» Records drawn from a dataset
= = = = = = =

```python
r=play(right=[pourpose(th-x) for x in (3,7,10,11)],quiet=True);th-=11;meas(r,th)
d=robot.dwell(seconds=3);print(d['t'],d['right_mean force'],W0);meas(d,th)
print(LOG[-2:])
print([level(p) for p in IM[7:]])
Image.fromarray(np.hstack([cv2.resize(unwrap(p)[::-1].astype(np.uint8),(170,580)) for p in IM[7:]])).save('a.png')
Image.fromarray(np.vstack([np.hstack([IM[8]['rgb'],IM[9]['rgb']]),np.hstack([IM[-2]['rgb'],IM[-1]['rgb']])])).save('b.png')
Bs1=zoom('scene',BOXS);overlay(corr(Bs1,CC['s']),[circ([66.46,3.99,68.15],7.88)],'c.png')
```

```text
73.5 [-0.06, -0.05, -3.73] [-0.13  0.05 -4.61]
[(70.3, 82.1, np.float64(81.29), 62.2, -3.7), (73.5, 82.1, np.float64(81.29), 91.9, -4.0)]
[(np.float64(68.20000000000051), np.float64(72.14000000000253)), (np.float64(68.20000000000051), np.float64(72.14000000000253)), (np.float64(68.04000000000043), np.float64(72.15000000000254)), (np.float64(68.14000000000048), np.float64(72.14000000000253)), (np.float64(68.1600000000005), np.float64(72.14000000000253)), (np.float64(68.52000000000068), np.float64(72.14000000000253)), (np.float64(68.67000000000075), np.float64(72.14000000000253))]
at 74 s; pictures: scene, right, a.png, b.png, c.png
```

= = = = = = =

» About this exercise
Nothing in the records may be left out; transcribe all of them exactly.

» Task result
```python
r=play(right=[pourpose(th-x) for x in (3,7,10,11)],quiet=True);th-=11;meas(r,th)
d=robot.dwell(seconds=3);print(d['t'],d['right_mean force'],W0);meas(d,th)
print(LOG[-2:])
print([level(p) for p in IM[7:]])
Image.fromarray(np.hstack([cv2.resize(unwrap(p)[::-1].astype(np.uint8),(170,580)) for p in IM[7:]])).save('a.png')
Image.fromarray(np.vstack([np.hstack([IM[8]['rgb'],IM[9]['rgb']]),np.hstack([IM[-2]['rgb'],IM[-1]['rgb']])])).save('b.png')
Bs1=zoom('scene',BOXS);overlay(corr(Bs1,CC['s']),[circ([66.46,3.99,68.15],7.88)],'c.png')
```

```text
73.5 [-0.06, -0.05, -3.73] [-0.13  0.05 -4.61]
[(70.3, 82.1, np.float64(81.29), 62.2, -3.7), (73.5, 82.1, np.float64(81.29), 91.9, -4.0)]
[(np.float64(68.20000000000051), np.float64(72.14000000000253)), (np.float64(68.20000000000051), np.float64(72.14000000000253)), (np.float64(68.04000000000043), np.float64(72.15000000000254)), (np.float64(68.14000000000048), np.float64(72.14000000000253)), (np.float64(68.1600000000005), np.float64(72.14000000000253)), (np.float64(68.52000000000068), np.float64(72.14000000000253)), (np.float64(68.67000000000075), np.float64(72.14000000000253))]
at 74 s; pictures: scene, right, a.png, b.png, c.png
```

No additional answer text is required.